Man's Way and God's.

John
THERE are four groups of words in the closing chapters of the Gospel of John which, taken together in the order in which they come, give us God’s order in the blessing of souls.
In chapter 19:30 we have the three precious words, “It is finished.” Not, “I have finished,” as though He had done part of the redeeming work, and left the other part for us, but “It is finished.” All the work was done.

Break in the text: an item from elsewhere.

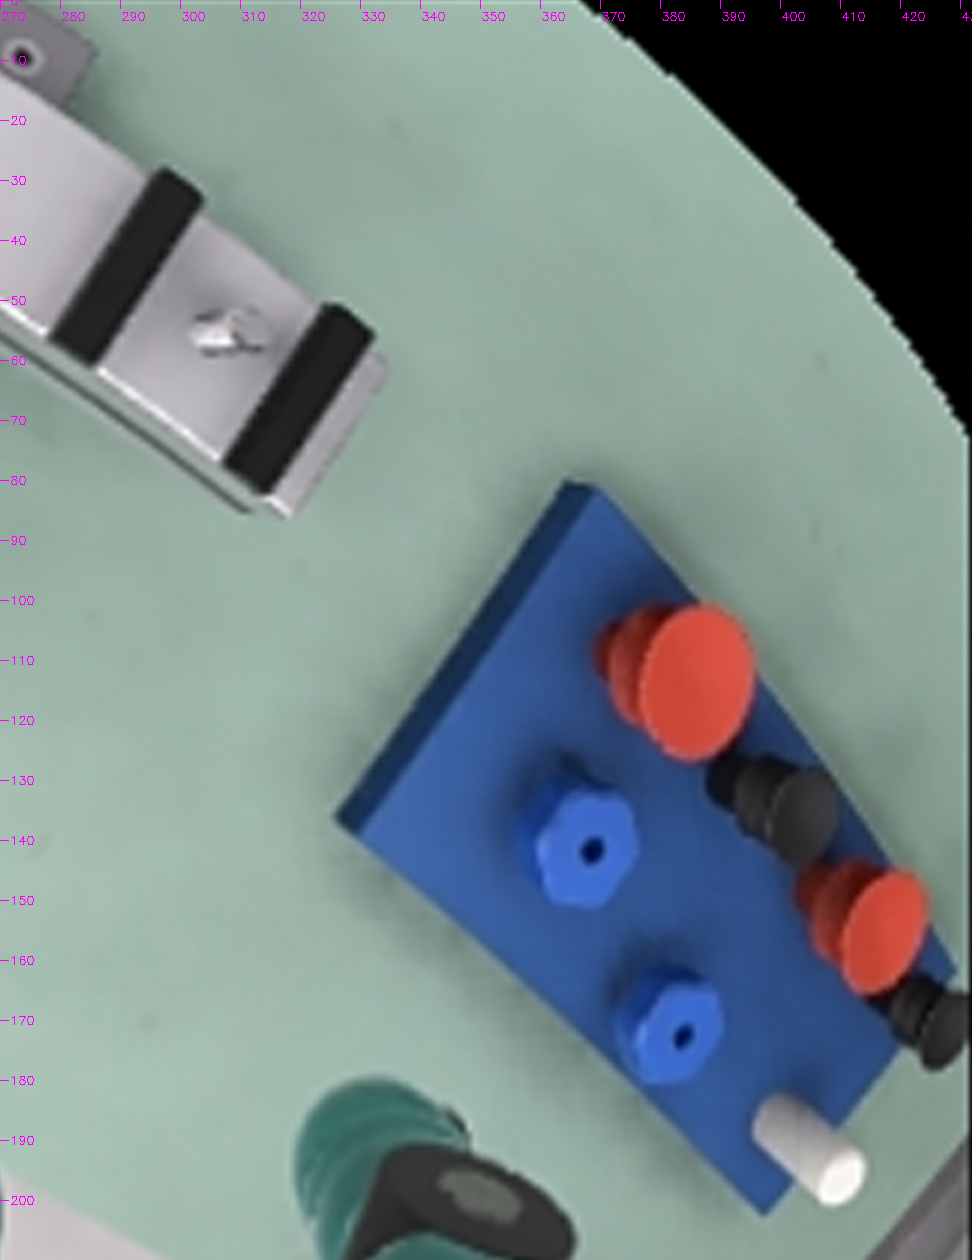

A poor old woman, in her eightieth year, came one evening to a cottage meeting in a small hamlet in South Lincolnshire. She was among that vast number of honest though mistaken souls who are “doing their best” for salvation. She had taught herself to read when more than fifty years of age, so that she might, among other good things, read the Bible for herself. After this she made it her practice for many years to stay up every Saturday night an hour later than the rest of the family to read and pray, in order to fit herself, as she thought, to spend a holy day on the Sunday, considering that this would “go a long way toward her salvation”!

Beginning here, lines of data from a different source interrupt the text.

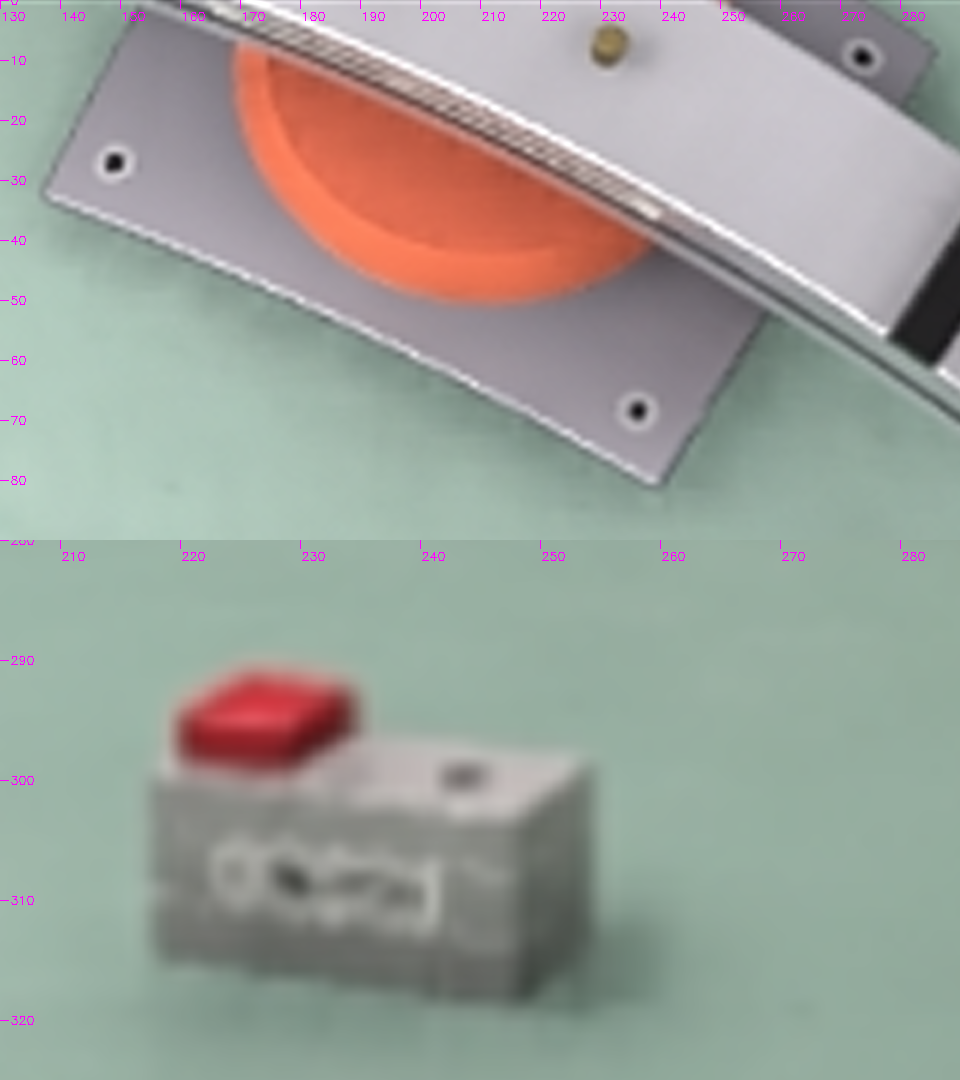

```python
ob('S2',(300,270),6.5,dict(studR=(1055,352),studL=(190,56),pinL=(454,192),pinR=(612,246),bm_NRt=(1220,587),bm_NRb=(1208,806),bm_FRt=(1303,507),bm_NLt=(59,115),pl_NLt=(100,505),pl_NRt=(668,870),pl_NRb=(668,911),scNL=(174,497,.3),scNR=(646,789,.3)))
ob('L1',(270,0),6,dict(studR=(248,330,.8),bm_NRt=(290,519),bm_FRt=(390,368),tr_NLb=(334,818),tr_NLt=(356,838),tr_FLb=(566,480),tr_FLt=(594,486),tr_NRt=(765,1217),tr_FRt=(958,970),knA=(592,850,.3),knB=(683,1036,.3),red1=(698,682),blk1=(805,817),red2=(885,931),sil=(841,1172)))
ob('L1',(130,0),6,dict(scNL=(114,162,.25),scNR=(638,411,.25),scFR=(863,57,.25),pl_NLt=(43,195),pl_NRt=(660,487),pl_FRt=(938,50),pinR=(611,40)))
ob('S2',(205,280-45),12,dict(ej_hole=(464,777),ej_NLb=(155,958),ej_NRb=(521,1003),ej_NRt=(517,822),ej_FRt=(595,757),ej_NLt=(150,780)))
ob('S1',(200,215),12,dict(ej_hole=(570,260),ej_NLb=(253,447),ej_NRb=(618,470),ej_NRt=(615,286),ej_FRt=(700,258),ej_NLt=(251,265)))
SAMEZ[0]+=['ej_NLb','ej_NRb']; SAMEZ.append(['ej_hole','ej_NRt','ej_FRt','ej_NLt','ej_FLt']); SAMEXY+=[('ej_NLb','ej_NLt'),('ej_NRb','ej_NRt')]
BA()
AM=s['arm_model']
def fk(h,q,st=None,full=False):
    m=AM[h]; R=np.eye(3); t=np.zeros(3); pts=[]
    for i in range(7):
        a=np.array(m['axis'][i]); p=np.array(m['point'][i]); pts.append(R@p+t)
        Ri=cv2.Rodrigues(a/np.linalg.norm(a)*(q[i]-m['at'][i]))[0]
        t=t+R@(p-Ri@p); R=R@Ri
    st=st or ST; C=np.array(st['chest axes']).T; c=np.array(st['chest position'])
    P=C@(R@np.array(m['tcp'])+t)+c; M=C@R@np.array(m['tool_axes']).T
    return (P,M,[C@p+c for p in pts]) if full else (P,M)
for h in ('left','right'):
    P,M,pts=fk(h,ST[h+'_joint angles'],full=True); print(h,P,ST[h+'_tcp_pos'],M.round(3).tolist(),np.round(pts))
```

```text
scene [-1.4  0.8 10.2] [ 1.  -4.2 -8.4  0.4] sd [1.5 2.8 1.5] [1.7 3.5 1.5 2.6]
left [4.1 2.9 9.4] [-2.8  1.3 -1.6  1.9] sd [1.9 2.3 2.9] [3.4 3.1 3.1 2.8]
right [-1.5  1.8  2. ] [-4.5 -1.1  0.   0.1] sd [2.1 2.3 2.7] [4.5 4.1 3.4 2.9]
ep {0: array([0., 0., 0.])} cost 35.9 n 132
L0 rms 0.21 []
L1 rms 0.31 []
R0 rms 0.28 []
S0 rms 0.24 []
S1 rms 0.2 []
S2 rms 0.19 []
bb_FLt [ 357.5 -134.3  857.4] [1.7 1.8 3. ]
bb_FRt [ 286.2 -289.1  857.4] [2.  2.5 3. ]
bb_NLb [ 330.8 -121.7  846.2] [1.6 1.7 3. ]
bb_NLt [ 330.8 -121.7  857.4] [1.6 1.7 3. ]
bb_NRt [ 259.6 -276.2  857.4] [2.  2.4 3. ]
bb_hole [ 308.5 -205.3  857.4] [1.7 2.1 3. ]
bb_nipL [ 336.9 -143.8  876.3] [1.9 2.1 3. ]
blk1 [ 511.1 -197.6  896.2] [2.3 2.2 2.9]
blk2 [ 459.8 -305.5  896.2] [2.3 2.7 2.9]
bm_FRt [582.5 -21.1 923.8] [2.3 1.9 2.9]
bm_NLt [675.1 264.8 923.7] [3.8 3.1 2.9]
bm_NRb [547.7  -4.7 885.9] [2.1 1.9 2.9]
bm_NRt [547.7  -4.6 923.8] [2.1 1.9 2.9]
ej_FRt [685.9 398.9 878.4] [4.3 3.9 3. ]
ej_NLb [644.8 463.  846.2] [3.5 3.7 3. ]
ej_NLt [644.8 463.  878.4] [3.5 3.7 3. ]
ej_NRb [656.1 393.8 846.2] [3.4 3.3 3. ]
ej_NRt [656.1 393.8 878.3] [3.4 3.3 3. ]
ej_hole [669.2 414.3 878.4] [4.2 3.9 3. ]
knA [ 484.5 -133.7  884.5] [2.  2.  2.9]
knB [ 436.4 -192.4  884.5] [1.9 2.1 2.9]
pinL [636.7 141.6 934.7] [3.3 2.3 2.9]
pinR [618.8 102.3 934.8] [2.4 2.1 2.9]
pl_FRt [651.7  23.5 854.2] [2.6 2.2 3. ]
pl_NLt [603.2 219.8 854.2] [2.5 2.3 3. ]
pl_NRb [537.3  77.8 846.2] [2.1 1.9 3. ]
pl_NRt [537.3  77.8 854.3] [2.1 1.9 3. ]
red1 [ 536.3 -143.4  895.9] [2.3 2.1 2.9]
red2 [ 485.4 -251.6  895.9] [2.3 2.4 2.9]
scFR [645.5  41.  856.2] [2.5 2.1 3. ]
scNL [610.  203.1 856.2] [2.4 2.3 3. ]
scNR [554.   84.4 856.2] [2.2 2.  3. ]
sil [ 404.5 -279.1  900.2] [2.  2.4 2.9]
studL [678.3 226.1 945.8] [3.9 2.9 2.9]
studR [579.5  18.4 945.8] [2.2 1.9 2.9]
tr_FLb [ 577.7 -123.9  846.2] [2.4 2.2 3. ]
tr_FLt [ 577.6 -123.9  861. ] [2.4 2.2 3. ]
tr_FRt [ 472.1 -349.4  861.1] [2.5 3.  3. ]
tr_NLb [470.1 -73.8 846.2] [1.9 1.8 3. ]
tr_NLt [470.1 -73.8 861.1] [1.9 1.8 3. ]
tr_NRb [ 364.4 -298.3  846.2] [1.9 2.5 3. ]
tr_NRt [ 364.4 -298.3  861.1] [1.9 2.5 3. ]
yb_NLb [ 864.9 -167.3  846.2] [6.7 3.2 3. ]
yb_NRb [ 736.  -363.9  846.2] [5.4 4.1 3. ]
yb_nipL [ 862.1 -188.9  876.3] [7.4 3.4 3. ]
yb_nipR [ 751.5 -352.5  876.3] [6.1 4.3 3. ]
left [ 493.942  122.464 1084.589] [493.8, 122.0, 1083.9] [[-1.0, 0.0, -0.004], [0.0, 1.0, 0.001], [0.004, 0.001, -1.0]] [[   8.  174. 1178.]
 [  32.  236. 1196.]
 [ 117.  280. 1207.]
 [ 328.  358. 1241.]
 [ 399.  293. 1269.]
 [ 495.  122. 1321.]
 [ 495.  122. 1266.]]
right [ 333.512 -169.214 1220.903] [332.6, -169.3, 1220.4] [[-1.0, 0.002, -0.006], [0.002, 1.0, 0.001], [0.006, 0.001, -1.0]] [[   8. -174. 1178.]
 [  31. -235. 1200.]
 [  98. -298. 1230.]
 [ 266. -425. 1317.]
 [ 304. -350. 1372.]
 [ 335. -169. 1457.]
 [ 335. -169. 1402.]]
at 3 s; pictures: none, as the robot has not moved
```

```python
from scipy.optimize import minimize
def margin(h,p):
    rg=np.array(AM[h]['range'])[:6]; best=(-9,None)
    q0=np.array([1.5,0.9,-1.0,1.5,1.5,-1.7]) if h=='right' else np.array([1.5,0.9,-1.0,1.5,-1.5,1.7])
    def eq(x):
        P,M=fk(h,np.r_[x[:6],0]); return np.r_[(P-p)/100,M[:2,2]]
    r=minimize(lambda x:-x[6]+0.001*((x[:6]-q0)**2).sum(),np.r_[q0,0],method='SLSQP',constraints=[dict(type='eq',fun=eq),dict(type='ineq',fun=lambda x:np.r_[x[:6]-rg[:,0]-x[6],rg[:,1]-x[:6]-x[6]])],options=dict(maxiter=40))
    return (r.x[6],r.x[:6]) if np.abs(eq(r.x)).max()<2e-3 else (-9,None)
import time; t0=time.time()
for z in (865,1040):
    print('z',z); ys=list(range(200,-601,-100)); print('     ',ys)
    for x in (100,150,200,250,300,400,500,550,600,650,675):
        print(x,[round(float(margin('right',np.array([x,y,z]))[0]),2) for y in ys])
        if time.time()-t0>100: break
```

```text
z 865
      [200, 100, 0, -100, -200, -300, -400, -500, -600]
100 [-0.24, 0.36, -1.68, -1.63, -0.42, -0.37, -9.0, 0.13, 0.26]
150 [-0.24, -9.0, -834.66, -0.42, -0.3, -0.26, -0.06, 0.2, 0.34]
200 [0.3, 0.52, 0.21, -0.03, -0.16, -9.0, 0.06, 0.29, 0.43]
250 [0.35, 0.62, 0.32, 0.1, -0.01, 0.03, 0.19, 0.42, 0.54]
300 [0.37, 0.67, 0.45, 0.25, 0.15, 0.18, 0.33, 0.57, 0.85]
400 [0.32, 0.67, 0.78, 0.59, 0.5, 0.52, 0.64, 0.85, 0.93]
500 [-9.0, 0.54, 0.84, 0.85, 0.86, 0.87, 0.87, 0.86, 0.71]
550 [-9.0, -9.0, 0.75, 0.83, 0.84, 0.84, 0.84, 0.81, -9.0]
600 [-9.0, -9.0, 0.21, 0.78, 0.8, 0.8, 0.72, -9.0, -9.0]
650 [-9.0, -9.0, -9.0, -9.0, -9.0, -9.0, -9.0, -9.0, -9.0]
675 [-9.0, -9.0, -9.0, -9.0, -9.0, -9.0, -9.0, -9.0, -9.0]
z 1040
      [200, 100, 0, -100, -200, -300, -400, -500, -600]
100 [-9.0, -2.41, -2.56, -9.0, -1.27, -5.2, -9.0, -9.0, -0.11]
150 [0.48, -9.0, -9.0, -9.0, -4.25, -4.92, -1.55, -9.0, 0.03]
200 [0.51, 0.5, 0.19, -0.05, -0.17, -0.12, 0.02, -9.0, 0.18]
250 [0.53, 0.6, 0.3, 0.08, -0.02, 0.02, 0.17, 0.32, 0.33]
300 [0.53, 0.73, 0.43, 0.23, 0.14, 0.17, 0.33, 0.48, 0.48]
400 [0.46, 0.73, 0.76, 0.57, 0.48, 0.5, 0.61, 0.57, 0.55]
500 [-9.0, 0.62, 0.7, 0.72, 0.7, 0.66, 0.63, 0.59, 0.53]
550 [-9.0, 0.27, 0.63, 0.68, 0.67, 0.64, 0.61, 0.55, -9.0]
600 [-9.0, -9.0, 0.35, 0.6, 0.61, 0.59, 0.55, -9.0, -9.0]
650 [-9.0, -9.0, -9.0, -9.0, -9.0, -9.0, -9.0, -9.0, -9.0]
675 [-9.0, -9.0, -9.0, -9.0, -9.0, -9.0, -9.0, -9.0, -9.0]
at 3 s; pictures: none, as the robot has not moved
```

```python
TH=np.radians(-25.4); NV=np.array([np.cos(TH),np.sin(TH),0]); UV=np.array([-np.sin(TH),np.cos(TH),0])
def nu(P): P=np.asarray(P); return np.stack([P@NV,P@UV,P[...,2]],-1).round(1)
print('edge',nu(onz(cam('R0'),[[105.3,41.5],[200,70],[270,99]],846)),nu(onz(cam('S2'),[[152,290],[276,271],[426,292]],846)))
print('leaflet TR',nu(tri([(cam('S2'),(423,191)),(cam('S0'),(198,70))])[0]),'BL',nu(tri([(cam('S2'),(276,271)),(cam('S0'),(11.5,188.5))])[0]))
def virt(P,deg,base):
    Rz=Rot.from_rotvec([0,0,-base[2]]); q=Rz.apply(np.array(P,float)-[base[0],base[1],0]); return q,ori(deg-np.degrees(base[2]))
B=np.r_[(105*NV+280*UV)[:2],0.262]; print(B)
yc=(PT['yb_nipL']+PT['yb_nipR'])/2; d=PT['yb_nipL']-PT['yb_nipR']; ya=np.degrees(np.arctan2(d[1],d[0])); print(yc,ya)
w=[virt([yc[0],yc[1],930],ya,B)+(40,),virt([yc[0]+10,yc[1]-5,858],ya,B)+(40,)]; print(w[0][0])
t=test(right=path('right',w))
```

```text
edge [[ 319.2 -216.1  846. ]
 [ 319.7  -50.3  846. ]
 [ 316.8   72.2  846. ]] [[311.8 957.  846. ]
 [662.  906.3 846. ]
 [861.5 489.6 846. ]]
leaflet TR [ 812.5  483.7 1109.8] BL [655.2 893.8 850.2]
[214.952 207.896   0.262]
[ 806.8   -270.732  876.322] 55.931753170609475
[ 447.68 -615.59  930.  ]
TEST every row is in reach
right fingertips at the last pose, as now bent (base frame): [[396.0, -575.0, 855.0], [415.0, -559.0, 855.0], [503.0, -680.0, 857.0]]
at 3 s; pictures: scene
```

However, one night she attended a cottage meeting, and heard of the “finished work of Christ.” This completely changed the whole aspect of things in her soul, and, with tears chasing each other down her deeply furrowed face she exclaimed at the close of the meeting, “To think I have been doing so much all these years to get salvation, and now to find the work was finished on the cross by Jesus?”
Yes, reader, “it is finished”; and your part, if you would find salvation, is to believe on Him who did that precious finished work.

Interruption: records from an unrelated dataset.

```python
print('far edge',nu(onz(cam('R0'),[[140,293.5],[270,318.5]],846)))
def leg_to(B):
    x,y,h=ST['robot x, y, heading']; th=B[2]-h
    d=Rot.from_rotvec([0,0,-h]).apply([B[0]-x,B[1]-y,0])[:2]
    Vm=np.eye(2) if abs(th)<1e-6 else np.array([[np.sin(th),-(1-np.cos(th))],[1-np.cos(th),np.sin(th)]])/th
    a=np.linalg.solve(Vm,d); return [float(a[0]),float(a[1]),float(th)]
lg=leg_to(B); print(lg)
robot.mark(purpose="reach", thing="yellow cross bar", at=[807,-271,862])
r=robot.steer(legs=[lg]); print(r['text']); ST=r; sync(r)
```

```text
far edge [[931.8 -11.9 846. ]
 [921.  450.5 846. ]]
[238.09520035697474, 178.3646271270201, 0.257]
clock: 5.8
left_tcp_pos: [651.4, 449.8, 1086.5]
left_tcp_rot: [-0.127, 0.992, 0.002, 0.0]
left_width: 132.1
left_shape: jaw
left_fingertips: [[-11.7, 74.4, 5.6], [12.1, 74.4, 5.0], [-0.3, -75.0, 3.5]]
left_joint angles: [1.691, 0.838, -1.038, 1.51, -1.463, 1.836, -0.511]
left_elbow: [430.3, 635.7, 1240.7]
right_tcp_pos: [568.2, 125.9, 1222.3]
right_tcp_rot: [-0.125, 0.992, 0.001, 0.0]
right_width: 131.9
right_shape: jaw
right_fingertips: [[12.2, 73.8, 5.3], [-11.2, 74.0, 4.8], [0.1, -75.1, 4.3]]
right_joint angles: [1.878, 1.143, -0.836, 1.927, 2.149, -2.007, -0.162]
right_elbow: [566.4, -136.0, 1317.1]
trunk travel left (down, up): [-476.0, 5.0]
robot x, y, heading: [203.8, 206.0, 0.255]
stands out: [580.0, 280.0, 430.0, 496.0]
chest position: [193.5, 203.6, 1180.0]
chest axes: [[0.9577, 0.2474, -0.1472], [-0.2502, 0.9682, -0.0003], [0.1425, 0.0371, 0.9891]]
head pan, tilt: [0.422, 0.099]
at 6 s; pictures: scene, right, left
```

Then come those three gracious words from the lips of the risen Saviour to the trembling hearts of His poor followers
“PEACE UNTO YOU (22:19).
It is knowing that the Saviour’s precious blood and, finished work have righteously and fully met all that God had against us that gives the guilty conscience peace. The chastisement to effect our peace was laid upon Him, and “with His stripes we are healed.”
Then comes the Saviour’s challenge to Peter―
“LOVEST THOU ME?” (21:15).
It is when we see that He has laid down His life in meeting that which disturbed our peace―the judgment of God which our many sins deserve―that the affections of our hearts are drawn out to Him, and “we love Him, because He first loved us.”
Like Jonathan, who, when he saw David with the giant’s head in his hand, was knit in heart to the worthy victor, so are we drawn to love our Lord Jesus Christ in sincerity; and when love is in activity the response to the last three words before us, viz. —
“FOLLOW THOU ME” (21:22)
comes in as a natural consequence.
It is not hard to follow one we love, nor hard to love One who has laid down His life for us, and whose love will never end.
Thus we have seen that God’s order is―
“It is finished.”
“Peace unto you.”
“Lovest thou Me?”
“Follow thou Me.
While man’s is the very reverse. He―
Tries to follow Christ,”
Tries to love Him,” and
“Hopes to get peace”
“When all is finished.
Which has my reader been adopting? Remember that “there is a way which seemeth right unto a man, but the end thereof are the ways of death.” If you would have God’s salvation you must bow to God’s way of getting it.